Austin Loomis 11.11.23 at 3:47 am

“I like to believe that people, in the long run, are going to do more to promote peace than our governments. Indeed, I think that people want peace so much that one of these days governments had better get out of the way and let them have it.”
— then-President Dwight D. Eisenhower, Radio and Television Broadcast with then-Prime Minister Harold Macmillan in London, 8/31/59

4

bad Jim 11.11.23 at 6:52 am

Nicholson Baker’s “Human Smoke” is a chronological collection of brief excerpts of texts from the first half of the twentieth century, foregrounding the hopes, disappointments and despair of the pacifist movement, set alongside the fascist bombast which made it clear that pacifism would not suffice as a response, and reporting which made it clear that the Allied strategies of blockade and bombing were crimes against humanity.

The lesson seems to be that war can’t necessarily be avoided.
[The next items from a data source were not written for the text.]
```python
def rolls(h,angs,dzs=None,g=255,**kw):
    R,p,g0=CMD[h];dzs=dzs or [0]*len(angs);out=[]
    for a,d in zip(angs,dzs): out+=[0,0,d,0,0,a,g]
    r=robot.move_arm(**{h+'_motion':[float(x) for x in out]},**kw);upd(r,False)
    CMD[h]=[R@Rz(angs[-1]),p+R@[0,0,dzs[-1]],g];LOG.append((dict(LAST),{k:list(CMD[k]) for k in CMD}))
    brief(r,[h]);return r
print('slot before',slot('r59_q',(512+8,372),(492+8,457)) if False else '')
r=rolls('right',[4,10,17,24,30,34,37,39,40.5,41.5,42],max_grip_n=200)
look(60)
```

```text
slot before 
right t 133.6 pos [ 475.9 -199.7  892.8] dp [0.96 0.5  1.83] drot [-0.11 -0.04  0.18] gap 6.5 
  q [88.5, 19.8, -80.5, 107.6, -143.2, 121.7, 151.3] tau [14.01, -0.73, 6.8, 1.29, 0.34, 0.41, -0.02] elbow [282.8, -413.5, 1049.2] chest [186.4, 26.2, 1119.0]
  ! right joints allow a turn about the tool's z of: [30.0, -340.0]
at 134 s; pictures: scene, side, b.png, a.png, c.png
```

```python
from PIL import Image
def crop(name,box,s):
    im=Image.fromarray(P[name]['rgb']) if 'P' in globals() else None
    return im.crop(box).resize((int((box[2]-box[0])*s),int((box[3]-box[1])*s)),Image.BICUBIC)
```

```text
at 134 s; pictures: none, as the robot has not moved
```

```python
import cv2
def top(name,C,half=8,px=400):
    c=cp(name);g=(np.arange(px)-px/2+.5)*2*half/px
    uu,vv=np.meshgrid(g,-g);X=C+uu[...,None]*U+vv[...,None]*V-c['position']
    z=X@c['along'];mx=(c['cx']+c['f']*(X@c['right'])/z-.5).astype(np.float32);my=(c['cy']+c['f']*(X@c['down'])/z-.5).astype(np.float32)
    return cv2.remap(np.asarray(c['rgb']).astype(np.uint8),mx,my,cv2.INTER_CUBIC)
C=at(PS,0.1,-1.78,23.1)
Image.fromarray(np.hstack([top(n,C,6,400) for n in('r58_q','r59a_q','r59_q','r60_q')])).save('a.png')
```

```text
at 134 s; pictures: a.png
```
The problem then is how to win, or at least survive. At least some atrocities, like poison gas, have mostly fallen out of favor, though others just as ineffectual continue in use, like bombing civilians.

5

engels 11.11.23 at 10:48 am

Nicholas Soames, a former Conservative minister and a grandson of Winston Churchill, said that while he understood some of the concerns around the march, he had confidence in the police. He stressed that those who died in the first world war died for freedoms such as the right to protest… “These people are coming to demonstrate on a cause which, in anyone’s terms, looks to me like a catastrophe,” he said. Stressing that “nothing can ever forgive what Hamas did”, Soames went on to call for a ceasefire. “The British government are quite right to support Israel in its moment of agony but surely there comes a moment when the terror that is being dispensed by the Israelis to the [Palestinian] civilians … children dying in great numbers … that the moment really has come for a far greater effort, involving Britain, to secure a ceasefire,” he said. “I think it is the moment for ceasefire – I think that this has gone on enough.”

https://www.theguardian.com/world/2023/nov/11/pro-palestine-march-london-hundreds-thousands-people-armistice-day

6

Batocchio 11.11.23 at 11:57 am

I hear ya. My post this year mostly linked previous posts, because I don’t feel there’s much to write that I haven’t already. I will say I’ve appreciated your past Armistice Day posts and I know others have, too. Best wishes, and peace to us all.

7

hix 11.11.23 at 1:14 pm

It really is more depressing than usual, since the conflicts we never hear about in the media are also getting worse. I was hoping for a different outcome, looking it up.
The deadliest one in 2022 was the one in Ethiopia.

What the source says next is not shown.